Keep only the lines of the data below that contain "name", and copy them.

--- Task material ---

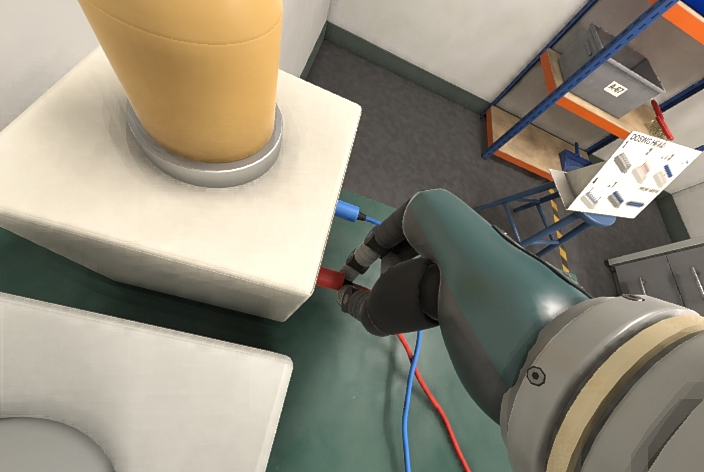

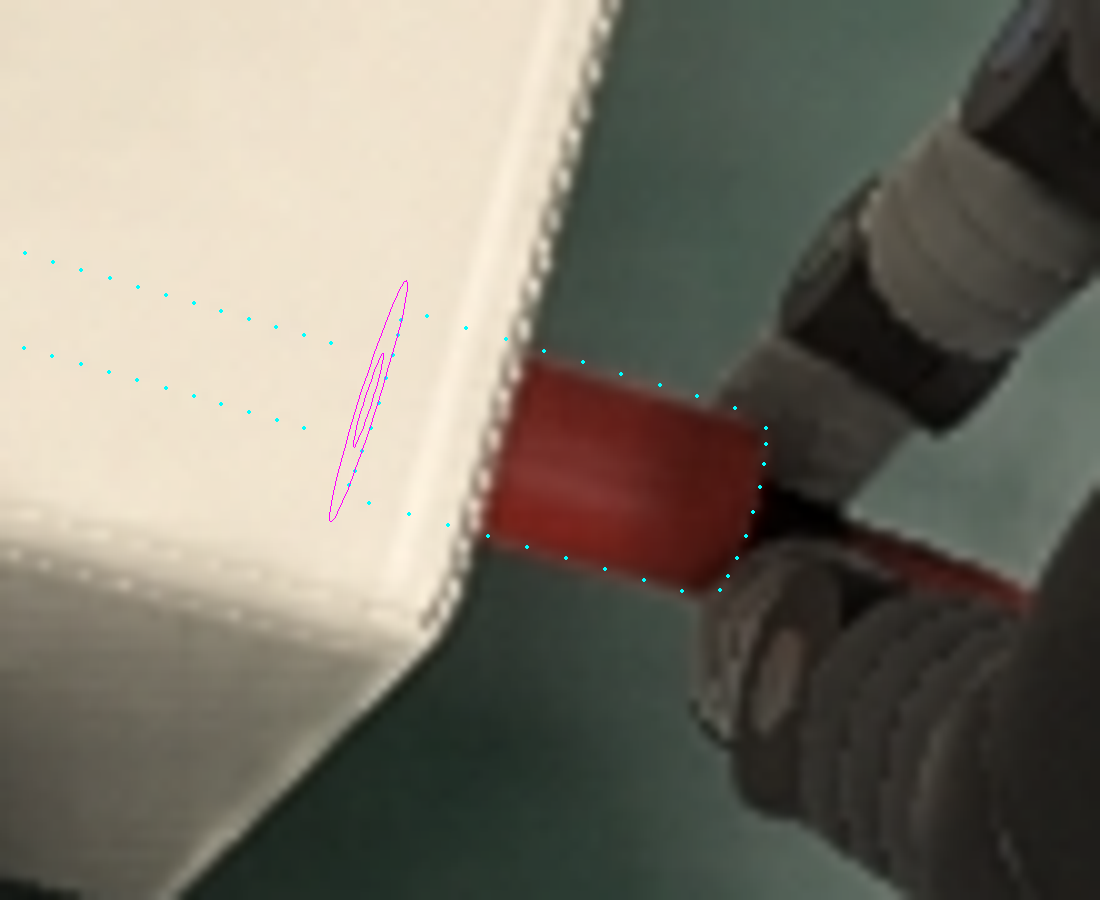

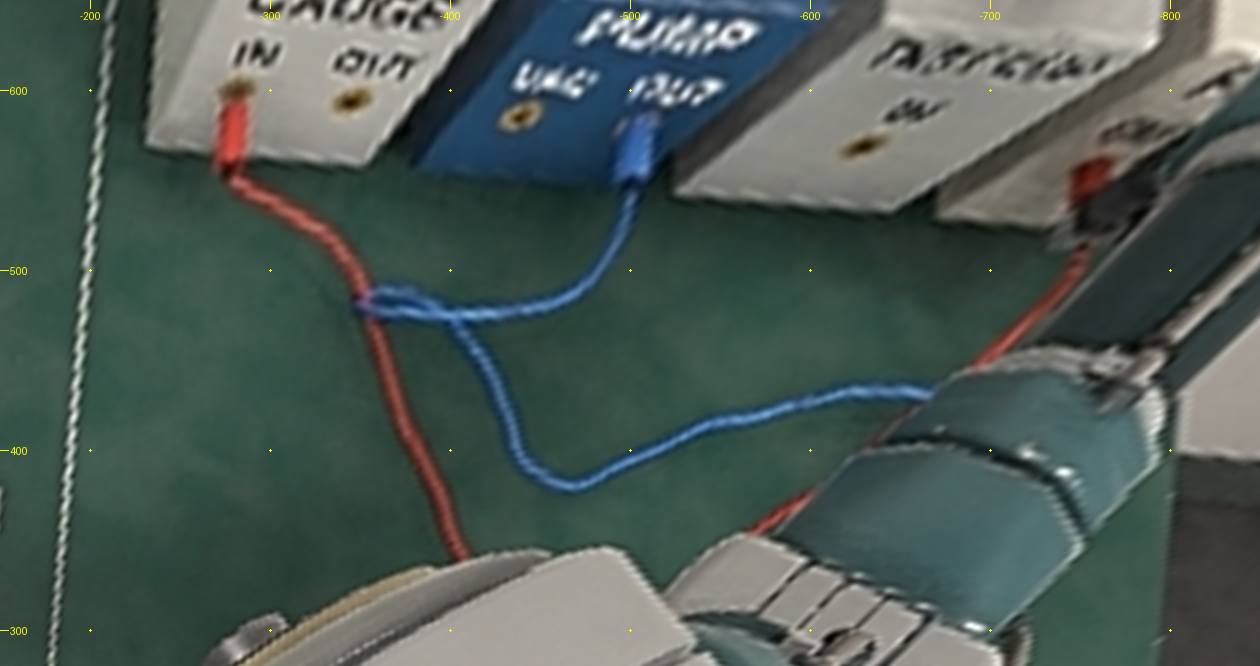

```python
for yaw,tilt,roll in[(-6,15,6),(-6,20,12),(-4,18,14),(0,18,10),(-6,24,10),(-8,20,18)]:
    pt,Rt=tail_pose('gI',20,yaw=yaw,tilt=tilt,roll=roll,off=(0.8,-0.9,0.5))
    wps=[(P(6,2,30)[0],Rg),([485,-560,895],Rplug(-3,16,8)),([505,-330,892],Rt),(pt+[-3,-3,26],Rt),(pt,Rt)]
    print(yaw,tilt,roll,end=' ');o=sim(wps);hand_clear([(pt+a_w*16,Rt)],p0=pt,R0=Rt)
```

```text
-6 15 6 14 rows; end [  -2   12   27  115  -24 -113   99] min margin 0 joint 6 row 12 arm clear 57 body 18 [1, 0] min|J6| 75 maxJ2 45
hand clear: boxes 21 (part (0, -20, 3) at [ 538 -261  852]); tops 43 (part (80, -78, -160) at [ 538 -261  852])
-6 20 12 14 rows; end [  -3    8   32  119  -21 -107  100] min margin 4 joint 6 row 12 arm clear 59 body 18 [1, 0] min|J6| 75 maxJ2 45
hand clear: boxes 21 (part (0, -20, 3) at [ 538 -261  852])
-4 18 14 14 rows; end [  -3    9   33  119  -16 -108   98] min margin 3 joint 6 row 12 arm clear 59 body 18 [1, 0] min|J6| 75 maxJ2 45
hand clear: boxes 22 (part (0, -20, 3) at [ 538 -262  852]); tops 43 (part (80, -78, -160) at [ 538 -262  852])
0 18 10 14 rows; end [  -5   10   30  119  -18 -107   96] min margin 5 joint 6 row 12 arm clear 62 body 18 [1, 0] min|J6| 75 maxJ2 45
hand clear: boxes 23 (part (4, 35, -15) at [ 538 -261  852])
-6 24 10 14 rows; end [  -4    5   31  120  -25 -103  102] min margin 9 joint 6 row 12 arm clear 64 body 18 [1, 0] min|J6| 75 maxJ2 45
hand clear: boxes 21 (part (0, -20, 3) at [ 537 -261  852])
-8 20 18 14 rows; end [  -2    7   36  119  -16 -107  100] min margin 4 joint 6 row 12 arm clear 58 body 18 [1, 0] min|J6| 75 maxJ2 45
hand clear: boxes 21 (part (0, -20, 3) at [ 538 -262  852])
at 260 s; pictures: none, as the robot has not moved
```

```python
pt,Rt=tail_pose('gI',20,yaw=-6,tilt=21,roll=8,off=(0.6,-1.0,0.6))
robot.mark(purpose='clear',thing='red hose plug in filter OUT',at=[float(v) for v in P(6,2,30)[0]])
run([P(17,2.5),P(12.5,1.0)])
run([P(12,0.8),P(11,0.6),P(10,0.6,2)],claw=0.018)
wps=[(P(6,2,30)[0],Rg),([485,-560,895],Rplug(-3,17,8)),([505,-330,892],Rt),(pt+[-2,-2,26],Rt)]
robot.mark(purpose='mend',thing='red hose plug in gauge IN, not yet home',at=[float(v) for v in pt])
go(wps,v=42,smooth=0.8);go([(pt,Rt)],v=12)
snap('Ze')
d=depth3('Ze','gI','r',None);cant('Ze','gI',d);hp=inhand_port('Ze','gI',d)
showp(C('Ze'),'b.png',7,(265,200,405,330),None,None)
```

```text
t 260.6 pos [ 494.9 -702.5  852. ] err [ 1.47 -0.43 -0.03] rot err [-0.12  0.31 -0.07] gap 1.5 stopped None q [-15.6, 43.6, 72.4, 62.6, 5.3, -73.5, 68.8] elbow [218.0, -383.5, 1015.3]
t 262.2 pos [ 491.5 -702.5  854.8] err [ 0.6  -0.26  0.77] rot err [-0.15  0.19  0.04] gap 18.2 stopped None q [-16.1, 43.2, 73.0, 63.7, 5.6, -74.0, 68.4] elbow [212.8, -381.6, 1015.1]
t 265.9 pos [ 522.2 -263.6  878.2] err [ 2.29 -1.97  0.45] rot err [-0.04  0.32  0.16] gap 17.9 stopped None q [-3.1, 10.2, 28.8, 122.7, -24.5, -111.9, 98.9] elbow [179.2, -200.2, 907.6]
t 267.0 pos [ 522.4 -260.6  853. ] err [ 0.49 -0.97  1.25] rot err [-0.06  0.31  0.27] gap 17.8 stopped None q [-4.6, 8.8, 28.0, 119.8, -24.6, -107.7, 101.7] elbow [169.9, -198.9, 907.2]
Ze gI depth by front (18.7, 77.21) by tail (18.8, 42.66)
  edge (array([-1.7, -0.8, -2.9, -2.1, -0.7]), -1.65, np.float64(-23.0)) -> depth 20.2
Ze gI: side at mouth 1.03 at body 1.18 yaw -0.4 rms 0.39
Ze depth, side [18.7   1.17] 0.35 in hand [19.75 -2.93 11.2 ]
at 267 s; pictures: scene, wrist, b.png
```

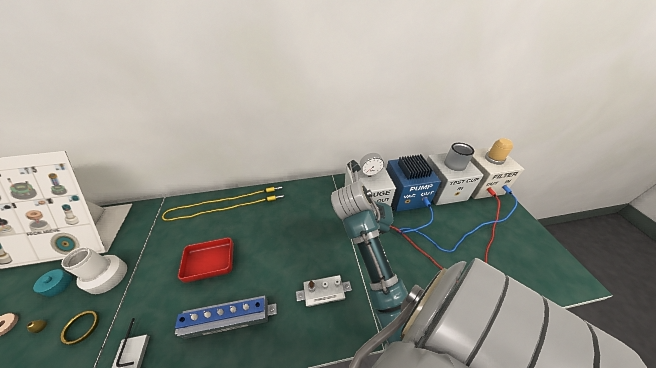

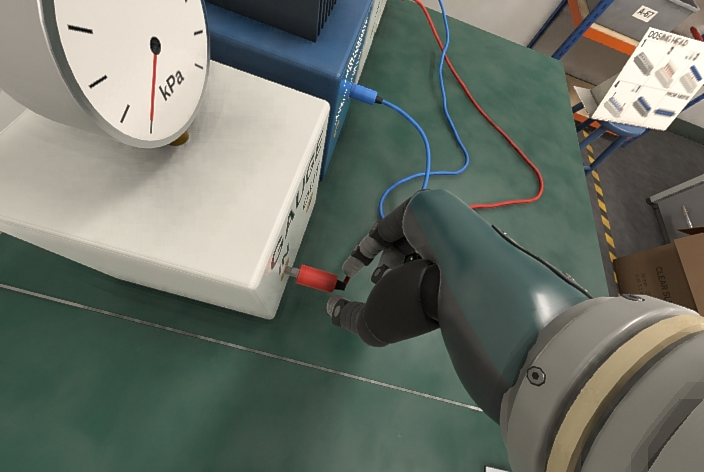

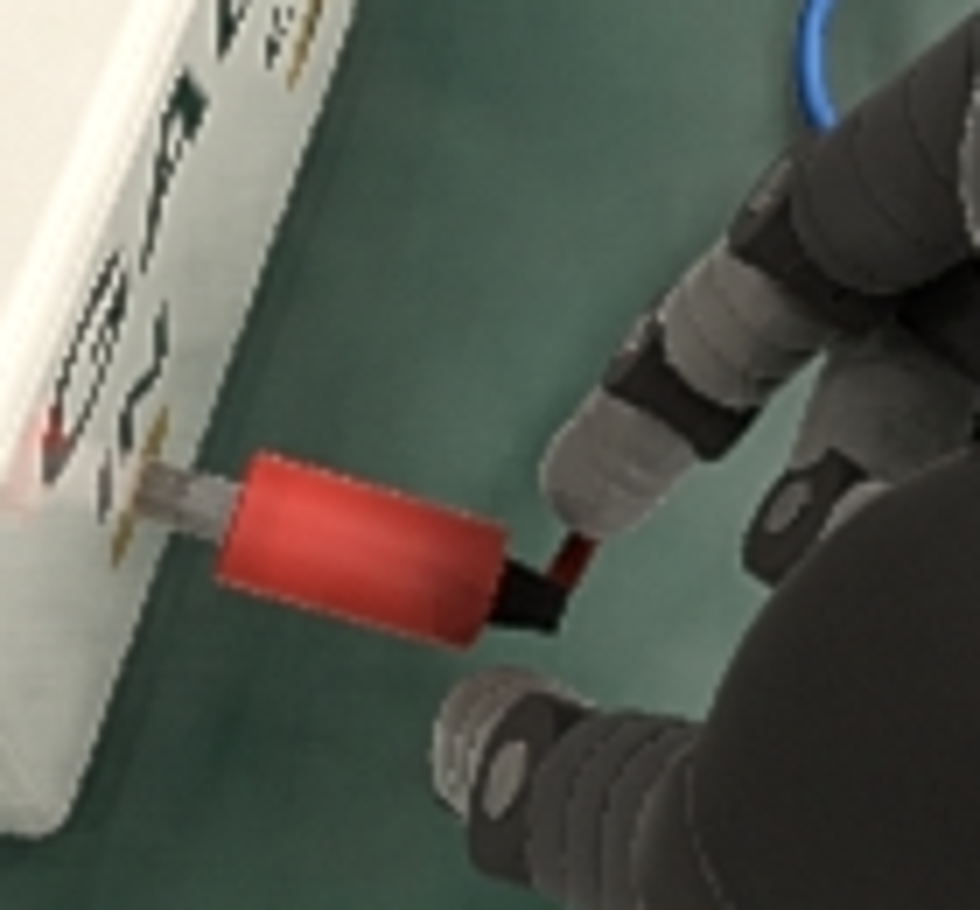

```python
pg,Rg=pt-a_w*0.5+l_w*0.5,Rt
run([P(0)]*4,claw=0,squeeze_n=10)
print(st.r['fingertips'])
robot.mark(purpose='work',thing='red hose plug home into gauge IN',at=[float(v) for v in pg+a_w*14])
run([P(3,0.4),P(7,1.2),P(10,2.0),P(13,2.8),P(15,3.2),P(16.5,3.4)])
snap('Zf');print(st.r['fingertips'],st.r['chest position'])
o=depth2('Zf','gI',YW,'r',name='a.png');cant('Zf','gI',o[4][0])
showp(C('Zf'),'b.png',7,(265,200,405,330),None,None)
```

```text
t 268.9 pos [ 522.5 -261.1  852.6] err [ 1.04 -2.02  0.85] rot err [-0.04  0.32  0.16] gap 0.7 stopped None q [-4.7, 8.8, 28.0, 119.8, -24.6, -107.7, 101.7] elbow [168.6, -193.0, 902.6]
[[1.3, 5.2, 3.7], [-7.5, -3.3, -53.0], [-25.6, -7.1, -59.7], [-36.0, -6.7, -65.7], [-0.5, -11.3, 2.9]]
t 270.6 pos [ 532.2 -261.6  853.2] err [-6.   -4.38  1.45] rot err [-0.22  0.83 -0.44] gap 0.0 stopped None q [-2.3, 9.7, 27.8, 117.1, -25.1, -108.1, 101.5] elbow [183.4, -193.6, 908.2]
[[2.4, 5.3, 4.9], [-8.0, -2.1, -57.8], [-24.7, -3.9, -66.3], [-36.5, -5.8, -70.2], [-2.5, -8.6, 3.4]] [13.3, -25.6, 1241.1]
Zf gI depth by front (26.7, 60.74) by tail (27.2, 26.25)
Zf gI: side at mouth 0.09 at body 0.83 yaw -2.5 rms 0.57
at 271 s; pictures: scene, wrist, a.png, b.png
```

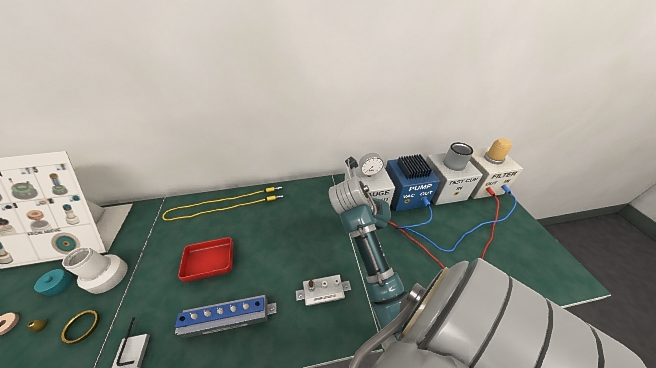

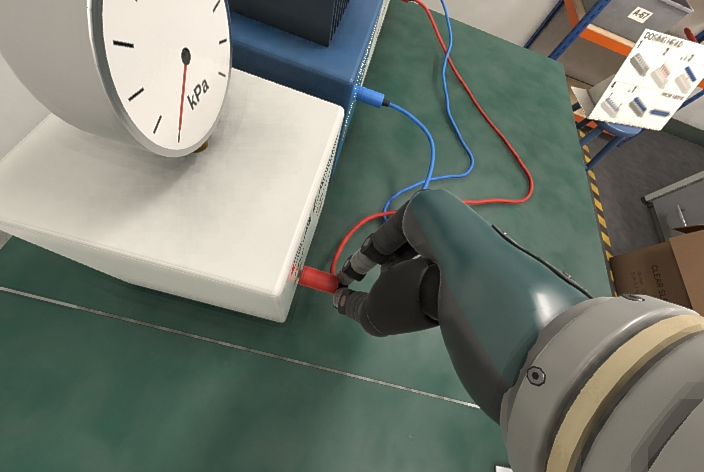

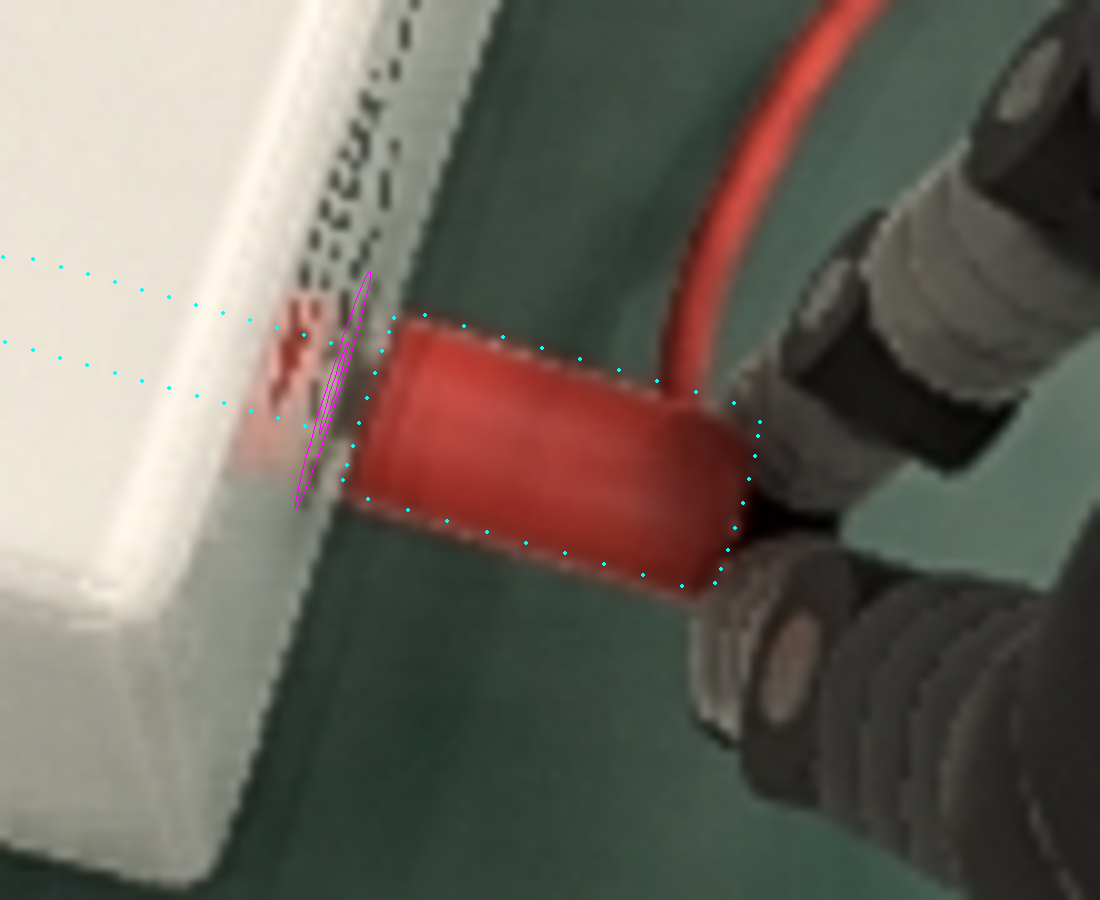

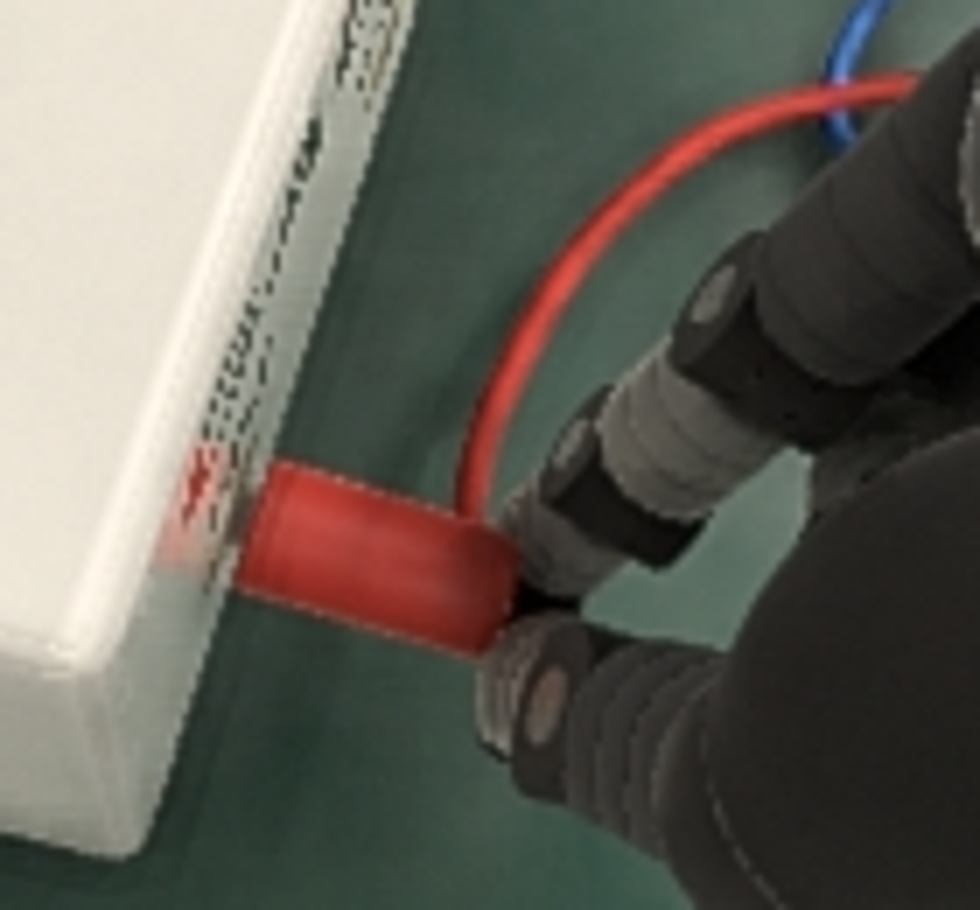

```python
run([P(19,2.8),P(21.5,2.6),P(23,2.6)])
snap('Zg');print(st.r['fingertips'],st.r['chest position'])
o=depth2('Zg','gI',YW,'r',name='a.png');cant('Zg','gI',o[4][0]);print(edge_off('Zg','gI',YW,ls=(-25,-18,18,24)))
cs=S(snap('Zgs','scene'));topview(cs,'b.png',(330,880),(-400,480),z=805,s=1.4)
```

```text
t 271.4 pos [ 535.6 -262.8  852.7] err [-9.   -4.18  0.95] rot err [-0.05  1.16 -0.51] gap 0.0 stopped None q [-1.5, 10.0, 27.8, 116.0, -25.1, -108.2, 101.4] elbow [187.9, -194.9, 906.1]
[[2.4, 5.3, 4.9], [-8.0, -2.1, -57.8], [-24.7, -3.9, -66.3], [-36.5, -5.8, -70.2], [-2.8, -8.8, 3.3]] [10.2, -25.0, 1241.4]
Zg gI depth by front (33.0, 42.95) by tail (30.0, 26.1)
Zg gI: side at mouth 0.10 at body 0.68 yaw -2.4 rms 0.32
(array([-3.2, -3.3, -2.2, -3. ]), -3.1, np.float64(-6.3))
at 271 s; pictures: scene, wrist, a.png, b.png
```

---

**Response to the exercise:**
o=depth2('Zf','gI',YW,'r',name='a.png');cant('Zf','gI',o[4][0])
o=depth2('Zg','gI',YW,'r',name='a.png');cant('Zg','gI',o[4][0]);print(edge_off('Zg','gI',YW,ls=(-25,-18,18,24)))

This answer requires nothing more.